Esta extensão da garantia visando a cobertura de outras obrigações locatícias encontra respaldo em nossa doutrina.[72] Ademais, trata-se de solução encontrada em outros ordenamentos jurídicos, como é o caso do direito francês, onde o atual art. 2.332, al. 1a do Code Civil,[73] impõe um privilégio mobiliário em garantia dos aluguéis, admitindo, todavia, a incidência do privilégio relativamente aos encargos locatícios, eventuais indenizações de ocupação e decorrentes da má utilização do imóvel.[74]/[75]
30. Finalmente, cumpre ressaltar que a análise comparada mostra que alguns ordenamentos jurídicos instituíram limites temporais para a incidência da garantia: estabelecem, por um lado, uma limitação temporal pretérita, relativas às dívidas já vencidas e não pagas; instituem, por outro lado, a possibilidade de a garantia incidir sobre obrigações posteriores ao inadimplemento, mas ainda não vencidas. Estas soluções são encontradas, com limites distintos, em direito italiano[76] e em direito francês.[77]
Em nosso ordenamento jurídico, em razão da natureza jurídica do penhor legal (garantia real, portanto acessória em relação ao crédito garantido), temos que a projeção da garantia para atingir créditos ainda não vencidos – embora seja uma solução extremamente satisfatória quando se pensa em termos de economia processual –[78] somente poderia derivar de uma menção expressa da lei. Note-se, neste sentido, que os limites temporais estabelecidos para o privilégio especial mobiliário previsto pelo art. 964, inciso VI do Código Civil,[79] não podem afetar a regra relativa à garantia real, instituto de natureza e função próprias, sujeito ao limite estabelecido pelo art. 1.469 : arrecadação dos bens móveis até o valor da dívida (n. 18, supra).

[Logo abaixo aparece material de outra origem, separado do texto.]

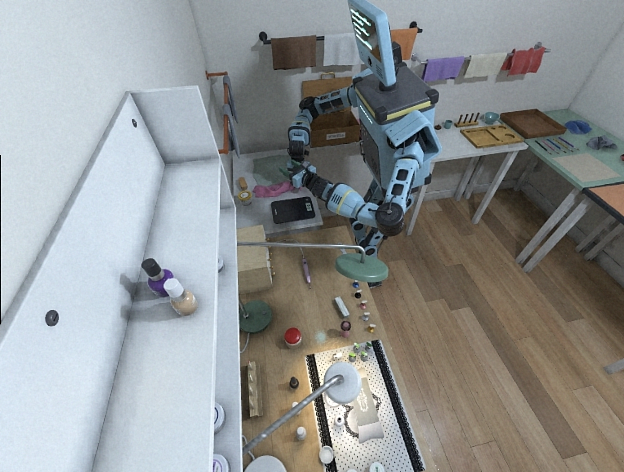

Assim, com relação aos créditos vencidos e não pagos, a única limitação temporal para o exercício do penhor legal refere-se ao prazo prescricional para a cobrança dos alugueres.

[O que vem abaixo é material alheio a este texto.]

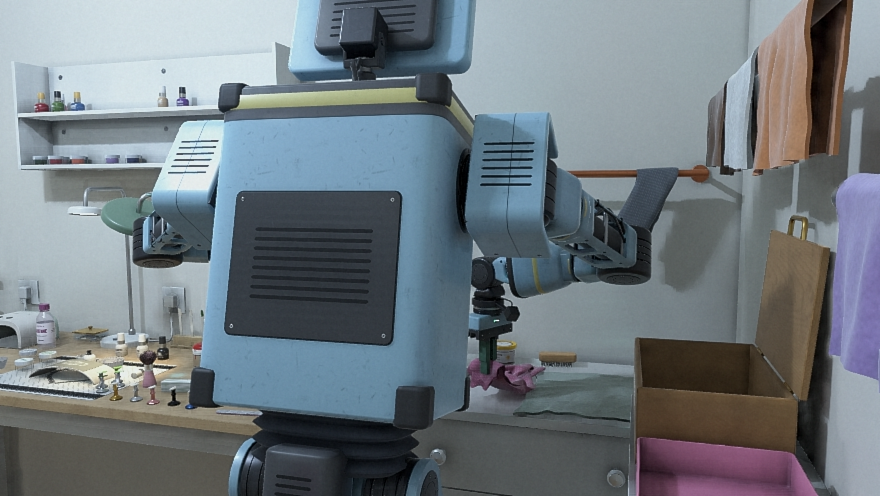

31. Tem-se portanto, que, quanto ao campo de aplicação do penhor legal, esta garantia real incide sobre locações urbanas e rurais, sem prejuízo da existência de outra garantia, em favor do proprietário ou de outro locador a justo título (usufrutuário ou sub-locador, por exemplo); o penhor legal garante o pagamento dos alugueres e também dos encargos locatícios vencidos e não pagos que não estejam cobertos pela prescrição.

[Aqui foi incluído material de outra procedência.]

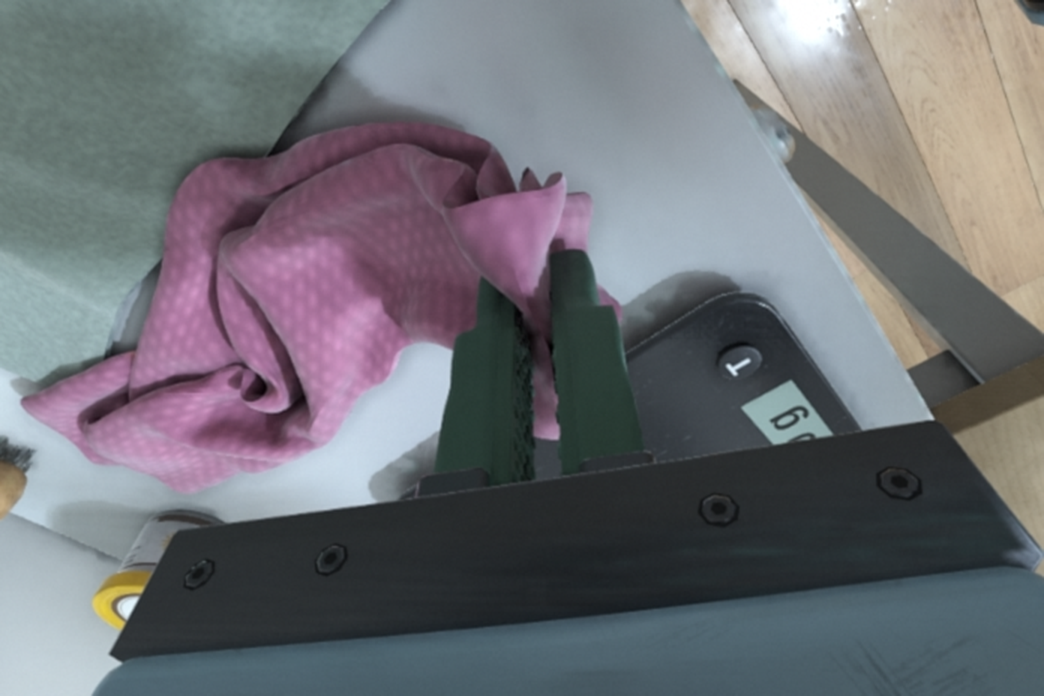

Cabe, portanto, finalizar o presente artigo com a análise dos bens que constituem a base da presente garantia. Com efeito, é, como passamos a ver, pela análise do objeto da garantia que fica evidente o seu campo de aplicação principal, que é o das locações não residenciais.
b) Bens que constituem o objeto do penhor legal
32. Ao tratar do penhor legal, o artigo 1.467, inciso II, do Código Civil delimita os bens que constituem o seu objeto. Assim, o penhor legal incide sobre “os bens móveis que o rendeiro ou inquilino tiver guarnecendo o mesmo prédio”.
O que vêm, então, a ser estes bens móveis que guarnecem o imóvel locado? É preciso analisar a questão sob dois prismas: quanto à natureza jurídica do conceito legal e quanto ao seu conteúdo.
33. Quanto à natureza do conceito utilizado pela lei, verifica-se que o Código Civil faz incidir a garantia sobre um conjunto de bens que constitui uma universalidade de fato. Com efeito, ao determinar como objeto do penhor legal os bens móveis que guarnecem o imóvel locado, o Código estabelece uma destinação unitária – para fins de garantia – a um conjunto de bens individuais, mas que são considerados em sua integralidade. O conceito corresponde com precisão à definição legal de universalidade de fato, estabelecida pelo artigo 90 de nosso Código Civil, que assim dispõe:
“Art. 90. Constitui universalidade de fato a pluralidade de bens singulares que, pertinentes à mesma pessoa, tenham destinação unitária.”
Tem-se portanto que o objeto do penhor legal é uma universalidade de fato. É, com efeito, somente através desta acertada arquitetura legal que se pode explicar o funcionamento da garantia real. Isto porque, recaindo a garantia sobre uma universalidade, nada impedirá que os bens individualmente considerados sejam objeto de relações jurídicas próprias, estando assim – individualmente considerados – no livre poder de disposição do locatário, que é (e continua) proprietário dos móveis.[80] É o que dispõe o parágrafo único do artigo 90 do Código Civil.
“Art. 90…
parágrafo único. Os bens que formam esta universalidade podem ser objeto de relações jurídicas próprias”.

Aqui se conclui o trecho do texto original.